Banking has been and always will be a cyclical business. Banks have enjoyed a strong period of growth in the past seven years, primarily by generating strong loan volumes and gaining scale through M&A. But slowing loan growth, rising funding costs and a potential softening of the economy could mean the road won’t be as easy to navigate in the years ahead.

It’s during times like these in industry cycles that bank executives need to double-down their efforts on performance management improvement and cost containment to drive earnings growth.

To that end, Bank Director and Cornerstone Advisors have teamed up to bring you the Performance Benchmarking Symposium, an exclusive, invitation-only educational workshop for bank CEOs, CFOs and their senior management who are focused on developing a long-term framework to consistently measure their bank’s performance against key performance standards.

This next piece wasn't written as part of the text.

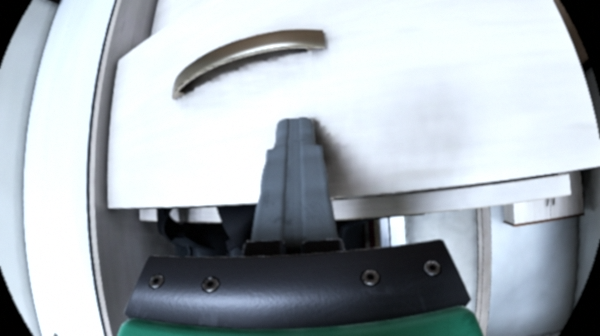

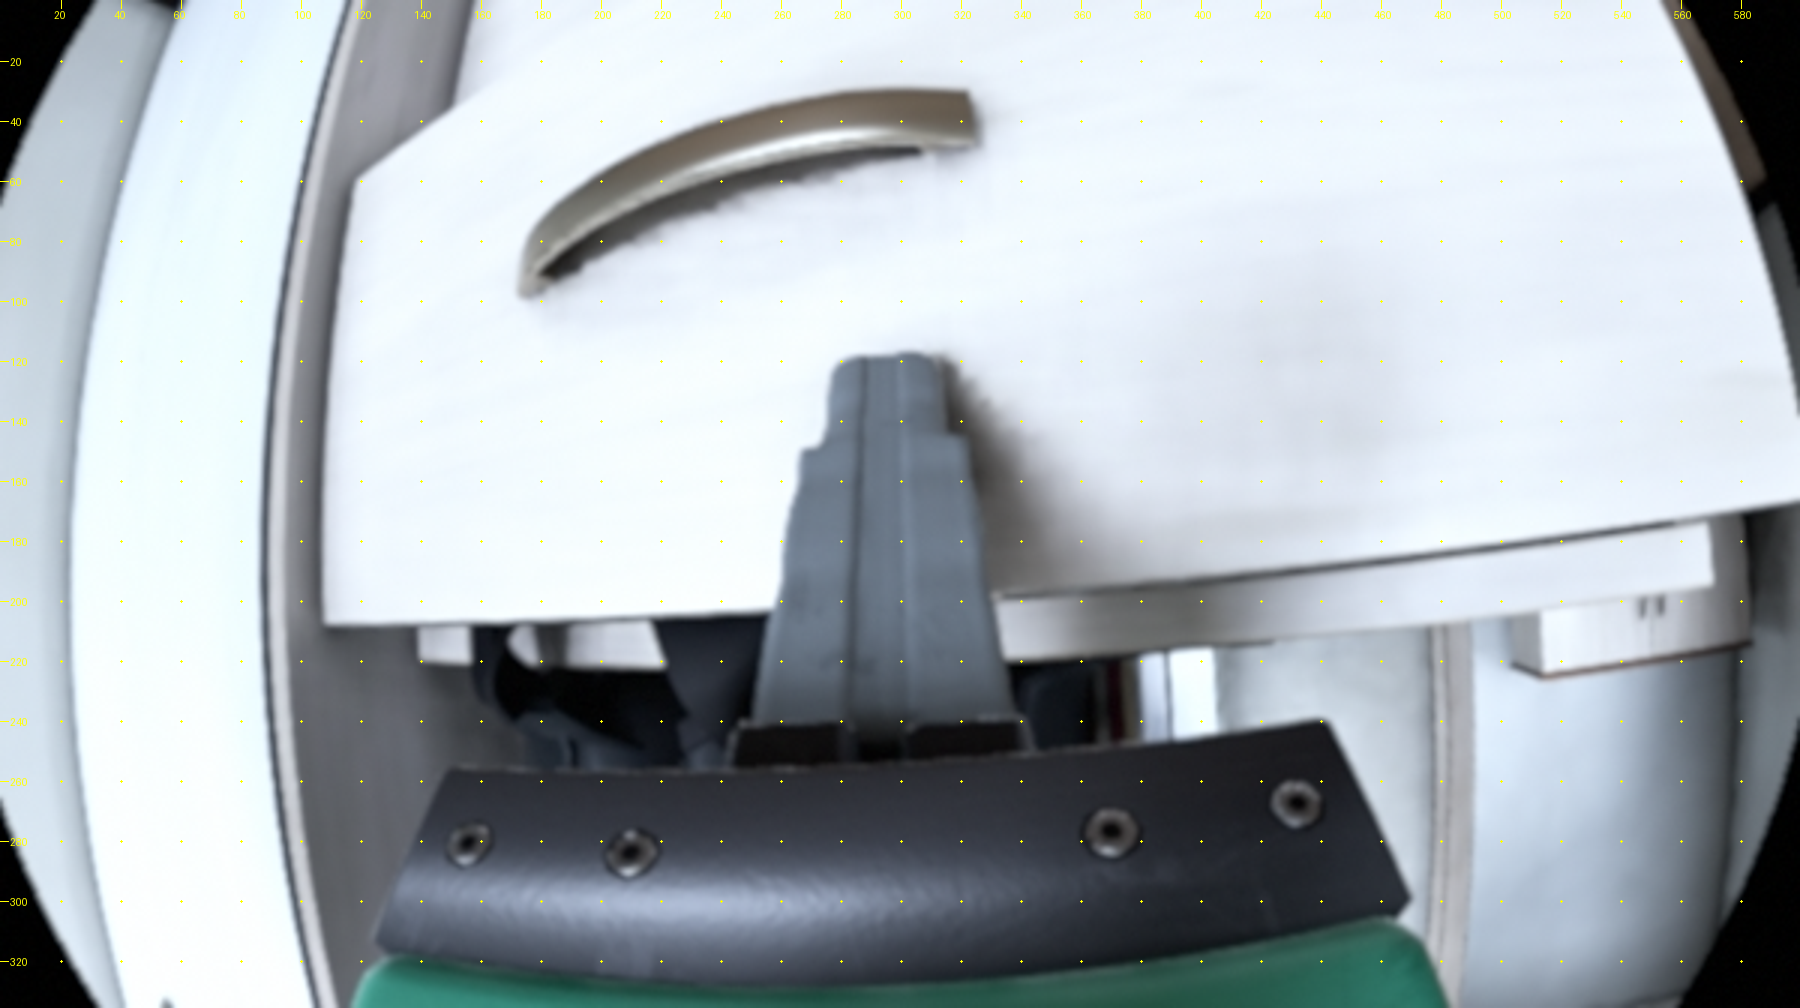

During the Symposium, participants learn how to use a balanced set of department key performance indicators (KPIs) focused on both value and cost that support earnings growth in tougher times and free up resources for continued strategic investments that will transform your bank in the future.

Cornerstone has found that roughly $1 million of performance improvement opportunities can be identified per $1 billion in assets through an internal benchmarking discipline. Surprisingly, this disciplined approach is used by fewer than one in five mid-size and regional banks today.

Knowing how your bank performs and measures up against peers provides a critical advantage in a bank’s long-term success planning and arms you with valuable data that helps make measurable improvements across the bank.